Rupert Murdoch: “No, I’m not going to make any prank phone calls. It’s tacky, it interferes with people’s peace and quiet and I need the phone to eavesdrop on the dog catcher.”
Herman Cain (having the same bad luck as Charlie Brown): “I got a ROCK. But with some hard work and business savvy, I can turn that rock into a restaurant franchise. Good thing, too– because I’ll really work up an APPETITE after a morning’s exertion like that.”

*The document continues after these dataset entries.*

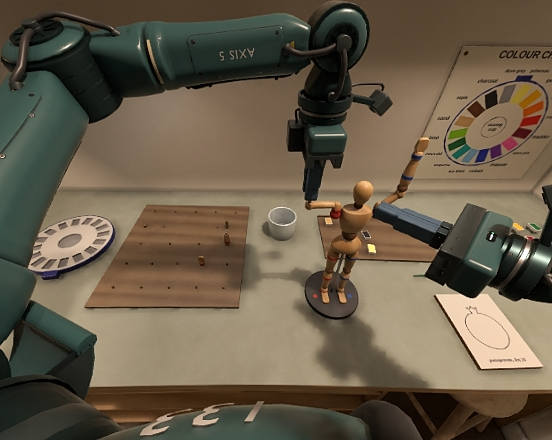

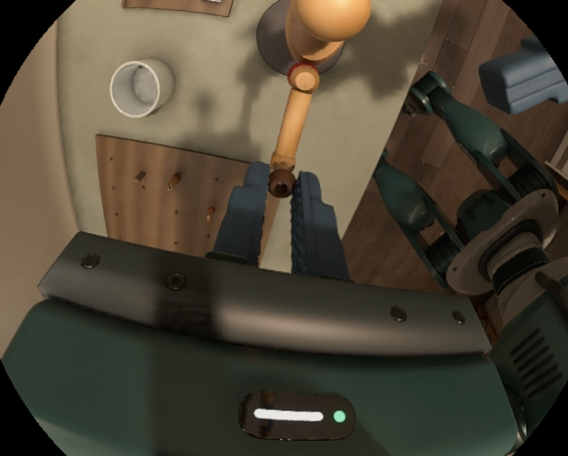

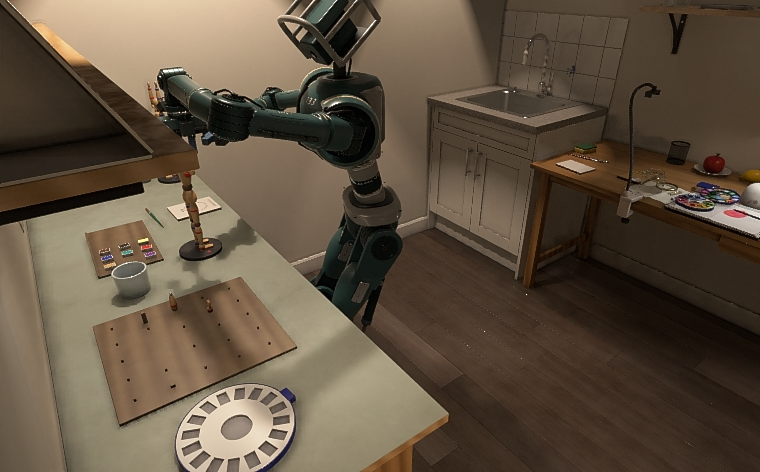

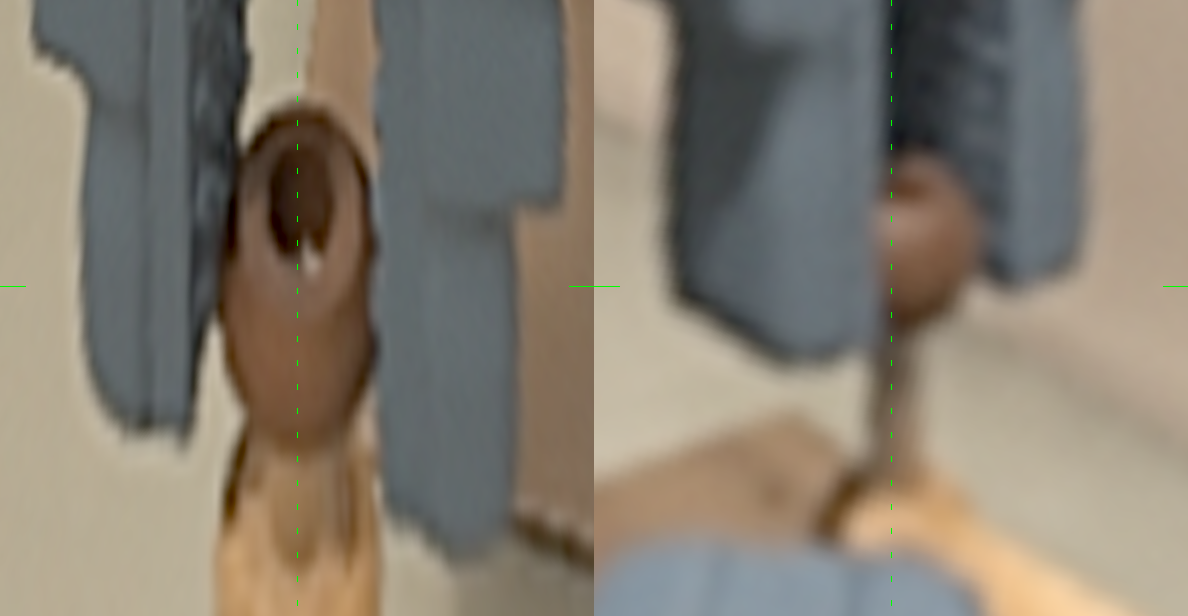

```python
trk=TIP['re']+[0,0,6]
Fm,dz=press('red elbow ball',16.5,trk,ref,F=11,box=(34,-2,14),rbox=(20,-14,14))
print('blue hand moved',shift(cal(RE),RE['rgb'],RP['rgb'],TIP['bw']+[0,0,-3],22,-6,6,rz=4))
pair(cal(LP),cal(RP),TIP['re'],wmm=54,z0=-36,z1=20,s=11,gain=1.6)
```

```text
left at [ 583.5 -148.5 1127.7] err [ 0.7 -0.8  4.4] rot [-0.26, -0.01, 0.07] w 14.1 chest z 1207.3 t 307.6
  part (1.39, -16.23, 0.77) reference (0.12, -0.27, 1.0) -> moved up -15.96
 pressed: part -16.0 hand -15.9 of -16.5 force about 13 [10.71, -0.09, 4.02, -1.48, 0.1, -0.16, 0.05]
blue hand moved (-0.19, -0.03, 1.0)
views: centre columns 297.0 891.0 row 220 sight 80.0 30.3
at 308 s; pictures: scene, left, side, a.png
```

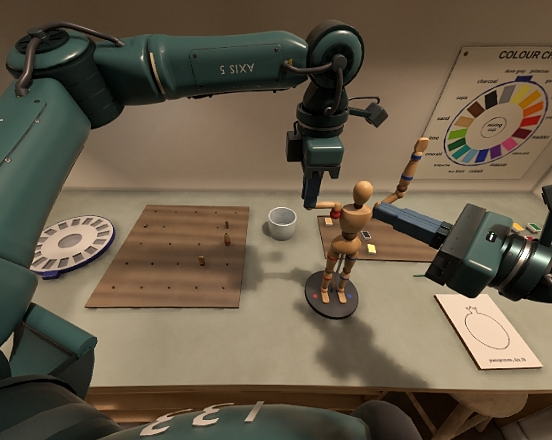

Arnold Schwarzenegger: “Princesses, uh huh. Cowgirls, okay. Don’t any of the girls in second grade know how to wear a MAID costume?”
Lady Gaga: “I started out wearing a Princess Leia costume made of Oscar Meyer Lunchables; but I forgot about the neighbors’ dogs, so I’m going as Lady Godiva instead.”
Speaker of the House John Boehner: “Will you teachers quit yelling, ‘It’s the Great Pumpkin, Charlie Brown!’? I’ll bet even Dracula would’ve gone for a healthy tan if it wasn’t, you know, fatal.”
Sarah Palin: “So he was just a hairy dude instead of a werewolf? And here I’ve blown a year’s allowance on silver bullets.”
Mitt Romney: “Uh, no ma’am, I wasn’t at the head of the line. But everyone KNOWS it’s my turn.”
Attorney General Eric Holder: “Halloween? I didn’t know anything about Halloween. Why didn’t someone send me a memo?”
Happy Halloween! In the haunting words of the adolescent version of Treasury Secretary Timothy Geithner: “Better not toilet paper the trees, fellows. I’ve got a feeling EVERYTHING’S going into the toilet.”
©2011 Danny Tyree. Danny welcomes reader e-mail responses at [email protected] and visits to his Facebook fan page “Tyree’s Tyrades”. Danny’s’ weekly column is distributed exclusively by Cagle Cartoons Inc. newspaper syndicate and is licensed to run on TMV in full.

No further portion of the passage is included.